Raw Materials: Carolee Schneemann





It got me thinking of Matthew Barney's " Drawing Restraint" series in which he hinders his ability to move freely and draw. His body in return bounded and restrained by weights, rope and various surfaces. He creates an obstacle course which allows him to draw on ceilings and walls out of reach. I love the repetitive nature of some of his drawings, the squiggly lines and the allusiveness of a subject. forms and shapes diluted and sparse.


Ekphrasis - a new word I learned after attending Kate Mcleods talk. Really fascinating hearing her approach to her work and ways in which it manifests itself. I've loved her sculptures since 2nd and getting to see her discuss them in more depth and seeing the development was amazing. I enjoyed her honesty about studio life and life in general taking control at times over her practice as well as 'over doing it' . Another thing that struck me was the use of ekphrasis and ways to write about art. Particularly, in writing about art whether real or imagined. It got me thinking about what if I made a drawing or sculpture through text, not physically making the piece but writing about it so that that becomes the piece. It felt a bit weird but it might be something I play around with. It is weird that sometimes text feels sculptural to me, like I can feel it. I enjoy the flexibility writing offers so that I can mould my own sculpture or world off of a few sentences or a haiku.


Crit crit crit!


Set up my work in room 5052 and had our first crit of the semester!
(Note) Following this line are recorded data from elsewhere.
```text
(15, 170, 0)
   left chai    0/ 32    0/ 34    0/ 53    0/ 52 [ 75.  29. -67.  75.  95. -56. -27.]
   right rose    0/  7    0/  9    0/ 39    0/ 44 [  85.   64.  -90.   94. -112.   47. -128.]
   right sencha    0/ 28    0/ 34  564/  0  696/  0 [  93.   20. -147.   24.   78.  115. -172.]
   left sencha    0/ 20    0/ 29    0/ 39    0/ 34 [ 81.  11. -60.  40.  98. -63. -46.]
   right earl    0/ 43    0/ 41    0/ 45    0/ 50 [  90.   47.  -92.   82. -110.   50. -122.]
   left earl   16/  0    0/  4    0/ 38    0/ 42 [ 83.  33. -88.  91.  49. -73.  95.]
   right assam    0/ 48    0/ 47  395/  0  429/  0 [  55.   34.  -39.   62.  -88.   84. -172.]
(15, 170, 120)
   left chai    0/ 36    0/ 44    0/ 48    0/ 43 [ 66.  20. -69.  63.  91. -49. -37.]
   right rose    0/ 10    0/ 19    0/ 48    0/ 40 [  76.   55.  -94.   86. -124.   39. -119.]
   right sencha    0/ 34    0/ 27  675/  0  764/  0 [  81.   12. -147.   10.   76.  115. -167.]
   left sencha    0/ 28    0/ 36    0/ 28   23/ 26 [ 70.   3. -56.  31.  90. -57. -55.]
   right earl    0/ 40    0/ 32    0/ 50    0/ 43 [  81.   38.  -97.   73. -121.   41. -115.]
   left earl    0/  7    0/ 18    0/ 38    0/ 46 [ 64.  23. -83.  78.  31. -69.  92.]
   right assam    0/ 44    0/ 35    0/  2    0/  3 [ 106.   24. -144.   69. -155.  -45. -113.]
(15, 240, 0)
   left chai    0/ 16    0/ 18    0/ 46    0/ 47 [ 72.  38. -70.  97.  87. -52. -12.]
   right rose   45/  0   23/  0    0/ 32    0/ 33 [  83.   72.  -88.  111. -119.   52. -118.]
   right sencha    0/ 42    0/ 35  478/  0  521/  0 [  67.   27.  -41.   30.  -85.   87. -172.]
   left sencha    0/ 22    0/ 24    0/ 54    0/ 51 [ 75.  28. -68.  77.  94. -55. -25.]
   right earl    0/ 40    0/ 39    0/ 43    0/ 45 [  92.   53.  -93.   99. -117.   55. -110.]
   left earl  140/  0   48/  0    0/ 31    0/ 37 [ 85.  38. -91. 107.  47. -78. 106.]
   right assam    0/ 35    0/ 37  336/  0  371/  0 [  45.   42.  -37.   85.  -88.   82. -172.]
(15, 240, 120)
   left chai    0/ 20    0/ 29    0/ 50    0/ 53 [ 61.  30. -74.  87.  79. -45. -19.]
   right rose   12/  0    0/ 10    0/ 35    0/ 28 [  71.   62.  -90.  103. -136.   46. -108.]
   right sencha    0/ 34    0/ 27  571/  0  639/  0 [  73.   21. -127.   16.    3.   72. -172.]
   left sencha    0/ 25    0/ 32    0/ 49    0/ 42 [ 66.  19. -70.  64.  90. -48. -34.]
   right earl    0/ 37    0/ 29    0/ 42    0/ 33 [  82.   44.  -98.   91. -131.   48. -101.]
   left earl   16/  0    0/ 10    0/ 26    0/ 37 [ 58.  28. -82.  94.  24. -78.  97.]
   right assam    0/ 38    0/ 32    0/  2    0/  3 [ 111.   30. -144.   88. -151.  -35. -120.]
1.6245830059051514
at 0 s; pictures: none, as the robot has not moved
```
It went well, my work was read how I had hoped and everyone noted the conscious decisions I had made about the placement of my drawings. The dialogue I created was read and the story unfolded itself. A few of my classmates had noted that my work looked alive or as if it was moving. Alongside the sense of movement they noted that the lack of colour worked in the drawings favour as the monochromatic palette and the allusion of movement generated colours on it's own. Synesthesia keep relaying in my mind and I understand when people talk about being able to associate colours with shapes or letters. I think I have synesthesia? Neolithic cave paintings were mentioned and those are something I still admire as well as the imprints of hands and paws in stone or clay from millions of years ago. Kirsty showed me this bee that's been kept in amber for 100millions year - one hundred million year !!!!! I can't even wrap my head around that. But thinking back on my drawings from the crit there is something primitive about them like visual records of something. A different language or code.